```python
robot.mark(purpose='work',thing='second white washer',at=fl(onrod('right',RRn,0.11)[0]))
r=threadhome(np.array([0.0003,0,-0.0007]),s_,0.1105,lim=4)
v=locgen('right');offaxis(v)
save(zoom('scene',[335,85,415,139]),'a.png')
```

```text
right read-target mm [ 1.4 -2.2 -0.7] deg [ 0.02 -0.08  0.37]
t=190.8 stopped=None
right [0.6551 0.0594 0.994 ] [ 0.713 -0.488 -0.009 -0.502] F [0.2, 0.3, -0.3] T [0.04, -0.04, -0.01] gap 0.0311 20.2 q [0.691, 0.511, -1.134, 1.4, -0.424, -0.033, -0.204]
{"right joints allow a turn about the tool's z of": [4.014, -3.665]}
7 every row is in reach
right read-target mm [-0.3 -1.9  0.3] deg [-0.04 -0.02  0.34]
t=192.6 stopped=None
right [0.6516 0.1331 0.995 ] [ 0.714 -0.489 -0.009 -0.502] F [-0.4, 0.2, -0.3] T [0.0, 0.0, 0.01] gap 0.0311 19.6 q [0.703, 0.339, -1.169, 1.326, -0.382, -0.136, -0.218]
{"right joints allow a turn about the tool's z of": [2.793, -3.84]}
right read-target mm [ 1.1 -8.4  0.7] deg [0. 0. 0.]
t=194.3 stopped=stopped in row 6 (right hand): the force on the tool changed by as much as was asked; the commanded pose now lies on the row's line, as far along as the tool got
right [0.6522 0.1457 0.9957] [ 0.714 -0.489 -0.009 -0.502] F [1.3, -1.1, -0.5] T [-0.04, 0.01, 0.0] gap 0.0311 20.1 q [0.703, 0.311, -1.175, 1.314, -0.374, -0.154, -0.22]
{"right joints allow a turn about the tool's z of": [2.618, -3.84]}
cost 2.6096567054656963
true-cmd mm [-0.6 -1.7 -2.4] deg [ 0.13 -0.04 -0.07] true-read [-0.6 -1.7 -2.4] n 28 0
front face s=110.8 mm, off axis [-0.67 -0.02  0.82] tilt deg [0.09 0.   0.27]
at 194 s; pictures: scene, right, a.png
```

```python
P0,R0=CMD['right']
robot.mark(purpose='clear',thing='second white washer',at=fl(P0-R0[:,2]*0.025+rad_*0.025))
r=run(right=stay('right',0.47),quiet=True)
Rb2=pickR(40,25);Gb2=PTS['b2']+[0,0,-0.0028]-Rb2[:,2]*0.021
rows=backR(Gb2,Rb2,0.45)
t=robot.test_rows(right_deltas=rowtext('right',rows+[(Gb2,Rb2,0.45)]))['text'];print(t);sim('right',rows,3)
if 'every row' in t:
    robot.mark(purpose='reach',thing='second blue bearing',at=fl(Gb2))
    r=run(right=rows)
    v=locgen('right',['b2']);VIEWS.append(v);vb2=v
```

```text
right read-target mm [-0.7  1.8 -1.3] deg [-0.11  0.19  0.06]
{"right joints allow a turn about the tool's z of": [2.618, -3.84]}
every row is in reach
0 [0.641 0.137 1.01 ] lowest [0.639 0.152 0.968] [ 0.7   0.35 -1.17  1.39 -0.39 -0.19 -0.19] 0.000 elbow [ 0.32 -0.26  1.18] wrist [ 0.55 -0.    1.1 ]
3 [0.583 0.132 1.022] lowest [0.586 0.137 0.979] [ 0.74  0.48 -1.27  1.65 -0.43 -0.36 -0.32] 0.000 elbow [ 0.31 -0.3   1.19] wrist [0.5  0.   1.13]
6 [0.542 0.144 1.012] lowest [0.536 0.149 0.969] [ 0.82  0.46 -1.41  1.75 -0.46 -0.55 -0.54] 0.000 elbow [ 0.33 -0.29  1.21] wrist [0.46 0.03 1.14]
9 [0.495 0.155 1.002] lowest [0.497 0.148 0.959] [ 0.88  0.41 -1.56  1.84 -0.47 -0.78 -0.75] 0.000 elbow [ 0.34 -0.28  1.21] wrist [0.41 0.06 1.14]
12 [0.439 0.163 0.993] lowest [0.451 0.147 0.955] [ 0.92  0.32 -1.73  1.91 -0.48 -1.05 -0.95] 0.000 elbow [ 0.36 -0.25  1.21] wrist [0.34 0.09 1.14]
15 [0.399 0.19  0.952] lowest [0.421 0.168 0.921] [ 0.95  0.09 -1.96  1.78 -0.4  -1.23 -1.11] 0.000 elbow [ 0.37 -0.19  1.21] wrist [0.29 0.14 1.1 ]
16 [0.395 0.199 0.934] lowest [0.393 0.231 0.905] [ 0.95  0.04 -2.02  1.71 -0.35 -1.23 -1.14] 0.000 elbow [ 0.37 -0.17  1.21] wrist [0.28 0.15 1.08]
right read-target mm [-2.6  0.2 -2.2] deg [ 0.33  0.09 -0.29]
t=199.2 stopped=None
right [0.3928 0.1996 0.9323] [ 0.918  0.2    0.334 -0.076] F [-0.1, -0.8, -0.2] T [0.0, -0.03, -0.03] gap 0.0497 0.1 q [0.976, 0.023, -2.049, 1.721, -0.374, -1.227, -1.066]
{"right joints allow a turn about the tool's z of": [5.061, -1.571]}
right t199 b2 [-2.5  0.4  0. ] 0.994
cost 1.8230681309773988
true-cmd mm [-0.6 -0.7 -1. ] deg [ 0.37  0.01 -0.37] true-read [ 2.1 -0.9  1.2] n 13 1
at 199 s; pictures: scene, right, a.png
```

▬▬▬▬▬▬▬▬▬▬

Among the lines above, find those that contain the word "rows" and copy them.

rows=backR(Gb2,Rb2,0.45)
t=robot.test_rows(right_deltas=rowtext('right',rows+[(Gb2,Rb2,0.45)]))['text'];print(t);sim('right',rows,3)
    r=run(right=rows)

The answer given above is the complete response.